Путешествие Иванова проходило в беспрерывных хлопотах. Искусство, естественно, должно было отступить на второй план. За время пребывания в Германии он успел только полюбоваться Кельнским собором и прийти от него в восхищение да бегло осмотреть выставку современной живописи в Гамбурге, которая своим безвкусием произвела на него безотрадное впечатление, за исключением ландшафтов «портретного характера», по его выражению. Наконец 16 мая 1858 года пришло сообщение о том, что в Киль прибыл пароход, и, приехав на пристань, он самолично убедился, что в ожидании погрузки на ней находился ящик с его детищем. Одно его беспокоило: получит ли он каюту, чтобы и на пути в Кронштадт не расставаться с картиной. Капитан судна Веймарн не мог сказать ему по этому поводу ничего обнадеживающего.

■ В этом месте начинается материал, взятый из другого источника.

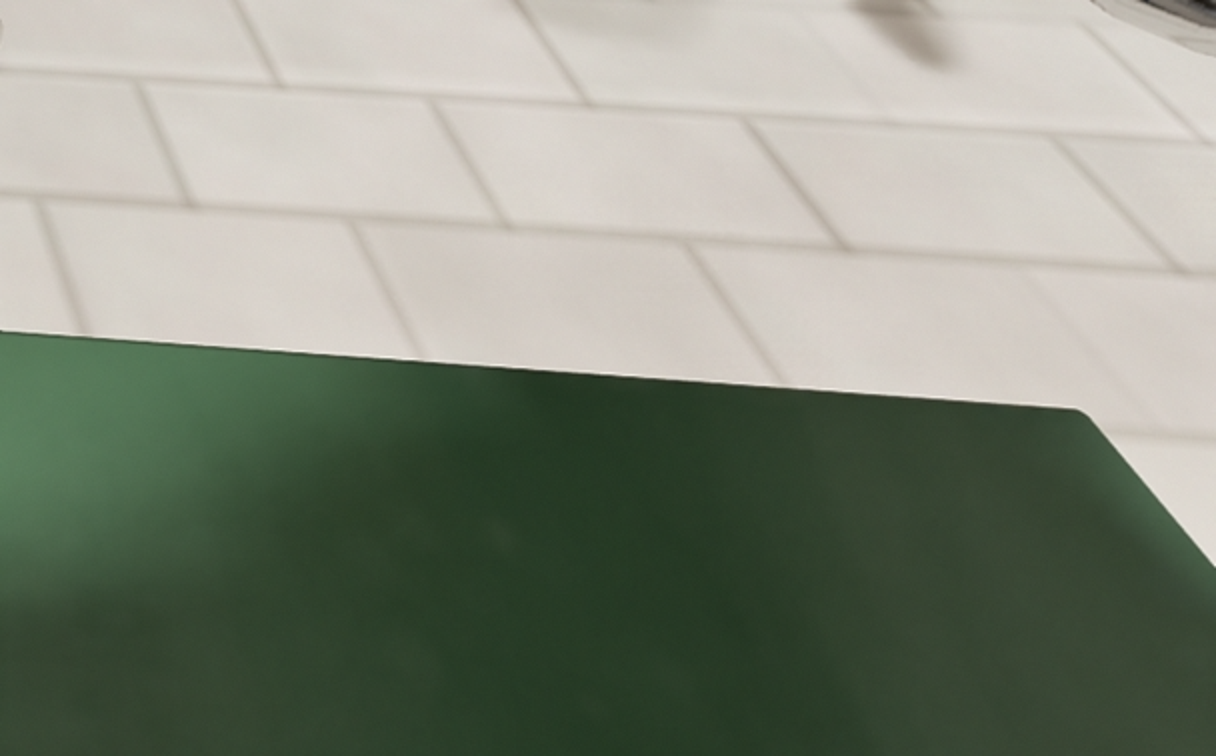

Направляясь к консулу, художник несколько торопился, и тут с ним случилась небольшая неприятность: у него пошла носом кровь. Сначала он решил не придавать этому серьезного значения, но кровотечение все не прекращалось. Когда пошел уже третий стакан, послали за доктором, и тому с большим трудом удалось кровь остановить. Чтобы присутствовать при перенесении картины на пароход, художник поспешил подняться на ноги, но тут с ним случился обморок, и доктора уложили его в постель. Пришлось снова расстаться с картиной и отказаться от поездки на пароходе.

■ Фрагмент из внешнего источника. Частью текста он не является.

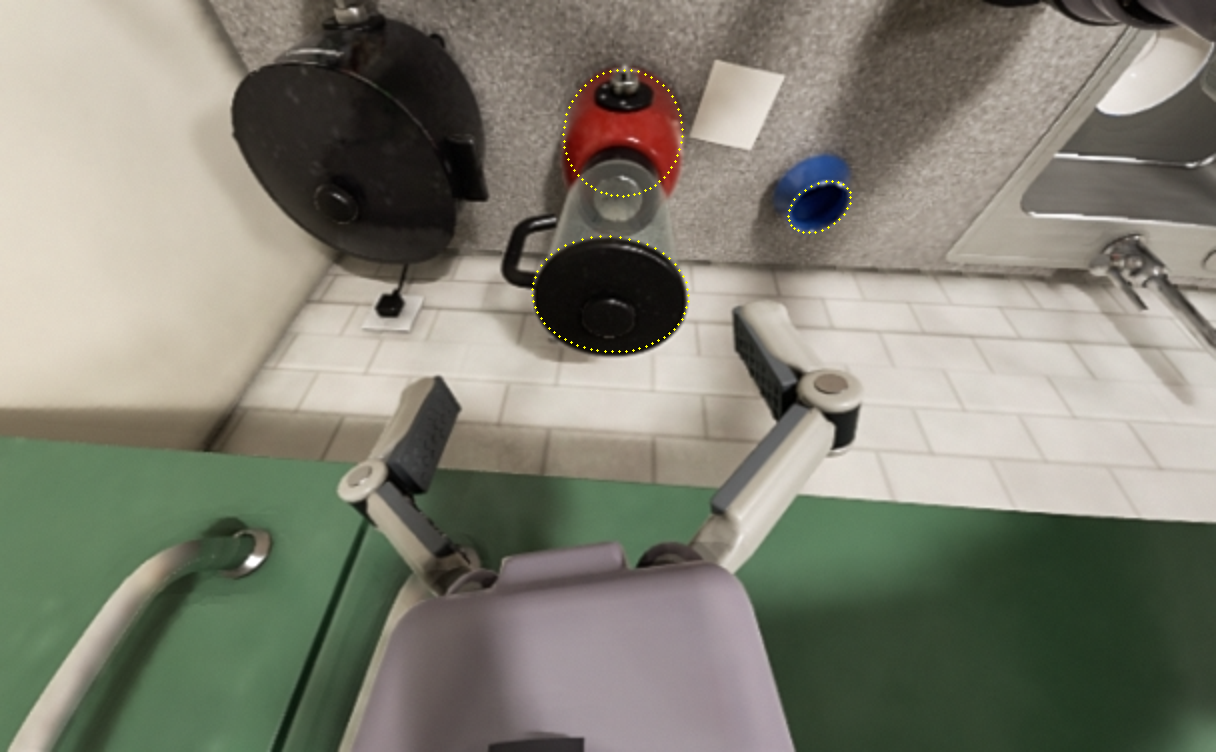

Через несколько дней Иванов отправился в Берлин для совета с доктором С. Боткиным. Его соблазняла мысль отказаться от поездки в Петербург и вернуться в Рим к своим прерванным занятиям, тем более, что Боткин предупредил, что после долгой жизни в Италии климат Петербурга может оказаться вредным для его здоровья. Иванов ухватился за эту мысль. Но кому поручить в таком случае картину? Кто возьмет на себя хлопоты ее выставки? Наконец после долгих колебаний принято было решение: пароходом через Штеттин отправиться в Кронштадт. Художник чувствовал себя бодро, встречи с новыми, русскими, людьми радовали его. Он даже старался не придавать значения некоторым печальным вестям о судьбе знакомых. Главное — было сознание, что наконец-то кончатся все его мытарства на чужой земле. Кто-то передал ему, что в петербургской печати уже появилось сообщение о скором прибытии «важнейшего» произведения русского исторического живописца и публика с «нетерпением ожидает этого момента». С этой мыслью Иванов после двадцативосьмилетнего отсутствия вступал на родную землю.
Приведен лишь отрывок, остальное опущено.